Here’s the head of the City Council.
Experts are also urging New York City to shut the system down. Former FDA commissioner Scott Gottlieb has called New York a dangerous outlier.
The Centers for Disease Control and Prevention has said that for school closures to work at all, they need to be long. Boston’s schools are closed through April.
Meanwhile, teachers in New York are beginning to organize a “mass sick out.” Here is the full note from my kids’ principal.
>I am writing to you all to let you know that as of right now NYC schools continue to be open. I am also reaching out to let you know that I have been notified that a member of our parent body has been confirmed to have tested positive for COVID-19. Perhaps you may have heard rumors milling already. I have reached out to the Department of Education for additional guidance. They have mandated the building be cleaned at this time. Beyond that, I cannot wait for them and feel it is critical that I notify you. I feel very strongly about this and that is why I am writing to you to notify you, not to panic you. Information is critical at this time The health and safety of our students, families and staff is our utmost priority. While we know that the risk of serious illness for the majority may be low, the risk of spreading the virus is more unknown. This individual is following the guidelines from their health care professionals and is not posing a risk to anyone in our community at this time. Please monitor your own health and any symptoms as we have all been directed to do at this time. I will be sharing more information as soon as I have it.
>I am advocating in every way that I can that our school, as well all New York City Public Schools, be closed at this time. I cannot make that decision. I would if I could. I understand closing schools is a very complex issue for our city as a whole, I also whole-heartedly understand that you are all very worried. I understand that you are worried about the well-being of your families, yourself, our staff and our community. It is very hard to reconcile all the closures and postponed events both on a small and large scale and understand why having our regularly scheduled days in school continue. The Department of Education has told us that no one will be penalized for COVID-19 -related absences during this time. Please do what is best for each of your families individually.
>I understand that considering these recent developments you may wish to keep your child at home on Monday and moving forward. I also understand that our staff members will feel the same way. However, I will be at school on Monday, as I do not expect they will close us at this time. I know that we will work to create the best possible safe environment for your children if they are in school.
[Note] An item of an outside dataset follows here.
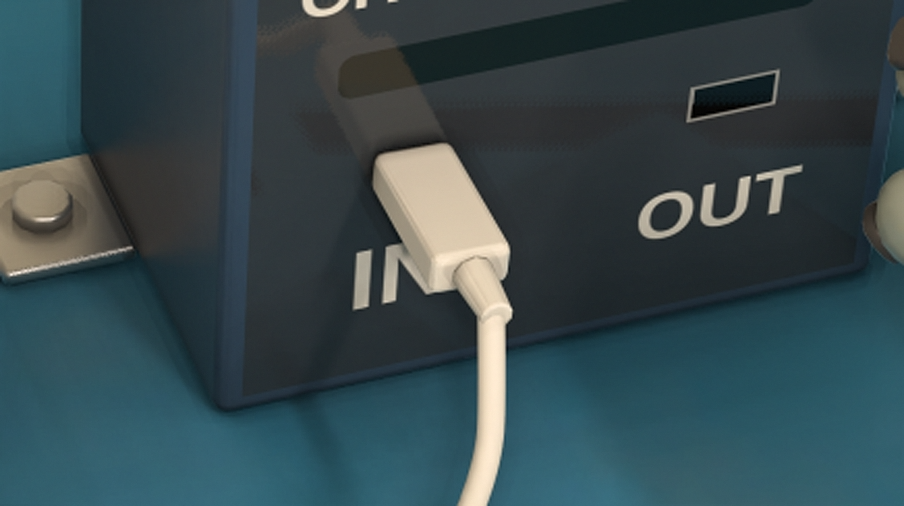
>I know you may have many questions. I will send updates as I get them. I would be remiss if I did not say how fortunate and grateful I feel to work with such amazing students, staff, and this entire community every day.
Update, March 15, 2020: A principal at a second New York City public school emailed families telling them — over city objections — that a parent had tested positive for COVID-19: “I have been instructed to not send out any communica[tions] to you but at this point, I felt it was urgent and the interest of public health to share this information.”
Here is the full letter, obtained by ProPublica, which the principal sent Sunday morning.
Later on Sunday, New York City Mayor Bill de Blasio announced that public schools would close for more than a month.
Asked about the principal's letter, a spokeswoman for the New York City Department of Education did not address the city's lack of notification to families. “Health and safety always comes first,” wrote spokeswoman Danielle Filson in an email. “All of our school buildings will be deep cleaned tomorrow.”